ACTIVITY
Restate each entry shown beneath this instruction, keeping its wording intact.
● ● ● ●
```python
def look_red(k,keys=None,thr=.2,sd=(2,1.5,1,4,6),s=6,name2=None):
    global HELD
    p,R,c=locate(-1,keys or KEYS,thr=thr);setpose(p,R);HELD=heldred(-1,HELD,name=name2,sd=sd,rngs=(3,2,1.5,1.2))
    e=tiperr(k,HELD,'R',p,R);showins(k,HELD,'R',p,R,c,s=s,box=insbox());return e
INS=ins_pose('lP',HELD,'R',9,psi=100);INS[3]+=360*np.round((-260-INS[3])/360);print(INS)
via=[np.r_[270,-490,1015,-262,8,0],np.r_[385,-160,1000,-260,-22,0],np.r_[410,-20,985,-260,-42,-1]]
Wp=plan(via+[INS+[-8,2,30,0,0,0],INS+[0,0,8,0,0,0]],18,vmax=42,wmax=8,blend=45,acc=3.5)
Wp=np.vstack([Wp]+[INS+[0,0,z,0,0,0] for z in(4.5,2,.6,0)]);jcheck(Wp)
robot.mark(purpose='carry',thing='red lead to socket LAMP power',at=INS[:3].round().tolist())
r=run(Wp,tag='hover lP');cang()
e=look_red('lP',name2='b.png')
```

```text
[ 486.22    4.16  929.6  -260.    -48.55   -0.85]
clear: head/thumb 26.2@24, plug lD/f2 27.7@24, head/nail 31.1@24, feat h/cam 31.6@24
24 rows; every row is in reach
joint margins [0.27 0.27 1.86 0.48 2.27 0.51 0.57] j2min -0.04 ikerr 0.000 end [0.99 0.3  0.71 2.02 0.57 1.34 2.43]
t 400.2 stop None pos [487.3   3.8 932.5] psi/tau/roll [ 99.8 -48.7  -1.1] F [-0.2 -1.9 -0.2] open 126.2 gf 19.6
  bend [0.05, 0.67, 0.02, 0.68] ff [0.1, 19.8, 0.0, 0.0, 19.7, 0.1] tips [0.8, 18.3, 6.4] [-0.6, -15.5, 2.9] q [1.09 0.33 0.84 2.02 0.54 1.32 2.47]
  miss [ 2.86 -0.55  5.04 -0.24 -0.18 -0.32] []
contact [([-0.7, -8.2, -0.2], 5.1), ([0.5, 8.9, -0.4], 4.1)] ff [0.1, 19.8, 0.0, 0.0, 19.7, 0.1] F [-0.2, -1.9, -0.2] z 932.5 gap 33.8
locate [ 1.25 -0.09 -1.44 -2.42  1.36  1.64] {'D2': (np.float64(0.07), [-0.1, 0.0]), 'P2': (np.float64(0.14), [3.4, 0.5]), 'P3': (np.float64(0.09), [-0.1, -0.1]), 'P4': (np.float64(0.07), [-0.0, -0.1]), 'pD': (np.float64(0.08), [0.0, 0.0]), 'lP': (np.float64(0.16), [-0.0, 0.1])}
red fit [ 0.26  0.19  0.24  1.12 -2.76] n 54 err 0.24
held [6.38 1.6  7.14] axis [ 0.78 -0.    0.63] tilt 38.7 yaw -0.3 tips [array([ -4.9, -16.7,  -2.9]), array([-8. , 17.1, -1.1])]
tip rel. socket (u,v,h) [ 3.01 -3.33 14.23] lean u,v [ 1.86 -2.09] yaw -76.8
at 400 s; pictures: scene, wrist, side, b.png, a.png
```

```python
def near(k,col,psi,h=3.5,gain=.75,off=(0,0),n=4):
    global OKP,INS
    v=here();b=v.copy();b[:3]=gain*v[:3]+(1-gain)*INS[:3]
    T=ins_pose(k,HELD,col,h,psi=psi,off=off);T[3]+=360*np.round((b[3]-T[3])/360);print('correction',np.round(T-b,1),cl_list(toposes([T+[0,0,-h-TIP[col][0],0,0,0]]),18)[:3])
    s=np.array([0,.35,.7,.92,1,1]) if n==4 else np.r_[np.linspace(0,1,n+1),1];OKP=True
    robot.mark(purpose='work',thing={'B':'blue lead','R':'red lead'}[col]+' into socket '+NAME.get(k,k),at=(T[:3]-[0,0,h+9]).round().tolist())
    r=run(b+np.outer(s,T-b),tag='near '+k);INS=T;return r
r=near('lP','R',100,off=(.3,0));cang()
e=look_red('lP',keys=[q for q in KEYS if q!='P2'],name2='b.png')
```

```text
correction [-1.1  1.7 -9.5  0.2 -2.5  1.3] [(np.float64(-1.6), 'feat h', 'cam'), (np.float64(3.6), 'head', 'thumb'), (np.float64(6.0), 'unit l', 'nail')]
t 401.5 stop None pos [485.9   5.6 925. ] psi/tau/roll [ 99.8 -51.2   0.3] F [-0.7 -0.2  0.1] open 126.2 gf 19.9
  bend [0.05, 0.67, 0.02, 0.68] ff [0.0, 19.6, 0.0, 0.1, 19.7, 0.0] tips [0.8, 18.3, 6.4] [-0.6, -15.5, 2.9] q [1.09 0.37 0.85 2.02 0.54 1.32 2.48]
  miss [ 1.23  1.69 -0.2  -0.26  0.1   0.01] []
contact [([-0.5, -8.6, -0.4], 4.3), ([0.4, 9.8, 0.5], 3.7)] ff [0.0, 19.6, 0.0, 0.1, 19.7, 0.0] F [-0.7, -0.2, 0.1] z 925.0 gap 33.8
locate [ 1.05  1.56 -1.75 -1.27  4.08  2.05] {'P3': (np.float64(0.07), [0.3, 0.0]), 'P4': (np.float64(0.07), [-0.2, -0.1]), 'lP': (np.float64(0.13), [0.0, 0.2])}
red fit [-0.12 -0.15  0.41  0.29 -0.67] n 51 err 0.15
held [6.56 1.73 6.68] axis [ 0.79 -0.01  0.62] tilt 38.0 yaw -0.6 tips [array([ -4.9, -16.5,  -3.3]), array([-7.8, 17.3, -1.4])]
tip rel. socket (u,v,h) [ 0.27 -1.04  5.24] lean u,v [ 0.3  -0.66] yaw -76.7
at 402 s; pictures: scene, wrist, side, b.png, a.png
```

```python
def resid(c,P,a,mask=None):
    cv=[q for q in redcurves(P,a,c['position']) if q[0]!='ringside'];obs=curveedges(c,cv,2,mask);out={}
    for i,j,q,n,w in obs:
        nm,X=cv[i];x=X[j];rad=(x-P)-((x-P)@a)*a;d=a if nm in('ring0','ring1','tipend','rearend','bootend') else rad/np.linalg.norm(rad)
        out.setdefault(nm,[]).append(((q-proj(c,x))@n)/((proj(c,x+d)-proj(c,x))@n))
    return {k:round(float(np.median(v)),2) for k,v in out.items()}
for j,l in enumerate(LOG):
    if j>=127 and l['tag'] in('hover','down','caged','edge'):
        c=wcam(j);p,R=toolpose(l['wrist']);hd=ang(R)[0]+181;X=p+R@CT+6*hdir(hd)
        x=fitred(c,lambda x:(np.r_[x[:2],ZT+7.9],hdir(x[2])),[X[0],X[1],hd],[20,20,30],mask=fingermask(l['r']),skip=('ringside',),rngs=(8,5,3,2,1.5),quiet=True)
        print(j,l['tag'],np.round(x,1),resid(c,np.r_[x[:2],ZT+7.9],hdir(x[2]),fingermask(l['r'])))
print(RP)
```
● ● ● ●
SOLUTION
```python
def look_red(k,keys=None,thr=.2,sd=(2,1.5,1,4,6),s=6,name2=None):
    global HELD
    p,R,c=locate(-1,keys or KEYS,thr=thr);setpose(p,R);HELD=heldred(-1,HELD,name=name2,sd=sd,rngs=(3,2,1.5,1.2))
    e=tiperr(k,HELD,'R',p,R);showins(k,HELD,'R',p,R,c,s=s,box=insbox());return e
INS=ins_pose('lP',HELD,'R',9,psi=100);INS[3]+=360*np.round((-260-INS[3])/360);print(INS)
via=[np.r_[270,-490,1015,-262,8,0],np.r_[385,-160,1000,-260,-22,0],np.r_[410,-20,985,-260,-42,-1]]
Wp=plan(via+[INS+[-8,2,30,0,0,0],INS+[0,0,8,0,0,0]],18,vmax=42,wmax=8,blend=45,acc=3.5)
Wp=np.vstack([Wp]+[INS+[0,0,z,0,0,0] for z in(4.5,2,.6,0)]);jcheck(Wp)
robot.mark(purpose='carry',thing='red lead to socket LAMP power',at=INS[:3].round().tolist())
r=run(Wp,tag='hover lP');cang()
e=look_red('lP',name2='b.png')
```

```text
[ 486.22    4.16  929.6  -260.    -48.55   -0.85]
clear: head/thumb 26.2@24, plug lD/f2 27.7@24, head/nail 31.1@24, feat h/cam 31.6@24
24 rows; every row is in reach
joint margins [0.27 0.27 1.86 0.48 2.27 0.51 0.57] j2min -0.04 ikerr 0.000 end [0.99 0.3  0.71 2.02 0.57 1.34 2.43]
t 400.2 stop None pos [487.3   3.8 932.5] psi/tau/roll [ 99.8 -48.7  -1.1] F [-0.2 -1.9 -0.2] open 126.2 gf 19.6
  bend [0.05, 0.67, 0.02, 0.68] ff [0.1, 19.8, 0.0, 0.0, 19.7, 0.1] tips [0.8, 18.3, 6.4] [-0.6, -15.5, 2.9] q [1.09 0.33 0.84 2.02 0.54 1.32 2.47]
  miss [ 2.86 -0.55  5.04 -0.24 -0.18 -0.32] []
contact [([-0.7, -8.2, -0.2], 5.1), ([0.5, 8.9, -0.4], 4.1)] ff [0.1, 19.8, 0.0, 0.0, 19.7, 0.1] F [-0.2, -1.9, -0.2] z 932.5 gap 33.8
locate [ 1.25 -0.09 -1.44 -2.42  1.36  1.64] {'D2': (np.float64(0.07), [-0.1, 0.0]), 'P2': (np.float64(0.14), [3.4, 0.5]), 'P3': (np.float64(0.09), [-0.1, -0.1]), 'P4': (np.float64(0.07), [-0.0, -0.1]), 'pD': (np.float64(0.08), [0.0, 0.0]), 'lP': (np.float64(0.16), [-0.0, 0.1])}
red fit [ 0.26  0.19  0.24  1.12 -2.76] n 54 err 0.24
held [6.38 1.6  7.14] axis [ 0.78 -0.    0.63] tilt 38.7 yaw -0.3 tips [array([ -4.9, -16.7,  -2.9]), array([-8. , 17.1, -1.1])]
tip rel. socket (u,v,h) [ 3.01 -3.33 14.23] lean u,v [ 1.86 -2.09] yaw -76.8
at 400 s; pictures: scene, wrist, side, b.png, a.png
```

```python
def near(k,col,psi,h=3.5,gain=.75,off=(0,0),n=4):
    global OKP,INS
    v=here();b=v.copy();b[:3]=gain*v[:3]+(1-gain)*INS[:3]
    T=ins_pose(k,HELD,col,h,psi=psi,off=off);T[3]+=360*np.round((b[3]-T[3])/360);print('correction',np.round(T-b,1),cl_list(toposes([T+[0,0,-h-TIP[col][0],0,0,0]]),18)[:3])
    s=np.array([0,.35,.7,.92,1,1]) if n==4 else np.r_[np.linspace(0,1,n+1),1];OKP=True
    robot.mark(purpose='work',thing={'B':'blue lead','R':'red lead'}[col]+' into socket '+NAME.get(k,k),at=(T[:3]-[0,0,h+9]).round().tolist())
    r=run(b+np.outer(s,T-b),tag='near '+k);INS=T;return r
r=near('lP','R',100,off=(.3,0));cang()
e=look_red('lP',keys=[q for q in KEYS if q!='P2'],name2='b.png')
```

```text
correction [-1.1  1.7 -9.5  0.2 -2.5  1.3] [(np.float64(-1.6), 'feat h', 'cam'), (np.float64(3.6), 'head', 'thumb'), (np.float64(6.0), 'unit l', 'nail')]
t 401.5 stop None pos [485.9   5.6 925. ] psi/tau/roll [ 99.8 -51.2   0.3] F [-0.7 -0.2  0.1] open 126.2 gf 19.9
  bend [0.05, 0.67, 0.02, 0.68] ff [0.0, 19.6, 0.0, 0.1, 19.7, 0.0] tips [0.8, 18.3, 6.4] [-0.6, -15.5, 2.9] q [1.09 0.37 0.85 2.02 0.54 1.32 2.48]
  miss [ 1.23  1.69 -0.2  -0.26  0.1   0.01] []
contact [([-0.5, -8.6, -0.4], 4.3), ([0.4, 9.8, 0.5], 3.7)] ff [0.0, 19.6, 0.0, 0.1, 19.7, 0.0] F [-0.7, -0.2, 0.1] z 925.0 gap 33.8
locate [ 1.05  1.56 -1.75 -1.27  4.08  2.05] {'P3': (np.float64(0.07), [0.3, 0.0]), 'P4': (np.float64(0.07), [-0.2, -0.1]), 'lP': (np.float64(0.13), [0.0, 0.2])}
red fit [-0.12 -0.15  0.41  0.29 -0.67] n 51 err 0.15
held [6.56 1.73 6.68] axis [ 0.79 -0.01  0.62] tilt 38.0 yaw -0.6 tips [array([ -4.9, -16.5,  -3.3]), array([-7.8, 17.3, -1.4])]
tip rel. socket (u,v,h) [ 0.27 -1.04  5.24] lean u,v [ 0.3  -0.66] yaw -76.7
at 402 s; pictures: scene, wrist, side, b.png, a.png
```

```python
def resid(c,P,a,mask=None):
    cv=[q for q in redcurves(P,a,c['position']) if q[0]!='ringside'];obs=curveedges(c,cv,2,mask);out={}
    for i,j,q,n,w in obs:
        nm,X=cv[i];x=X[j];rad=(x-P)-((x-P)@a)*a;d=a if nm in('ring0','ring1','tipend','rearend','bootend') else rad/np.linalg.norm(rad)
        out.setdefault(nm,[]).append(((q-proj(c,x))@n)/((proj(c,x+d)-proj(c,x))@n))
    return {k:round(float(np.median(v)),2) for k,v in out.items()}
for j,l in enumerate(LOG):
    if j>=127 and l['tag'] in('hover','down','caged','edge'):
        c=wcam(j);p,R=toolpose(l['wrist']);hd=ang(R)[0]+181;X=p+R@CT+6*hdir(hd)
        x=fitred(c,lambda x:(np.r_[x[:2],ZT+7.9],hdir(x[2])),[X[0],X[1],hd],[20,20,30],mask=fingermask(l['r']),skip=('ringside',),rngs=(8,5,3,2,1.5),quiet=True)
        print(j,l['tag'],np.round(x,1),resid(c,np.r_[x[:2],ZT+7.9],hdir(x[2]),fingermask(l['r'])))
print(RP)
```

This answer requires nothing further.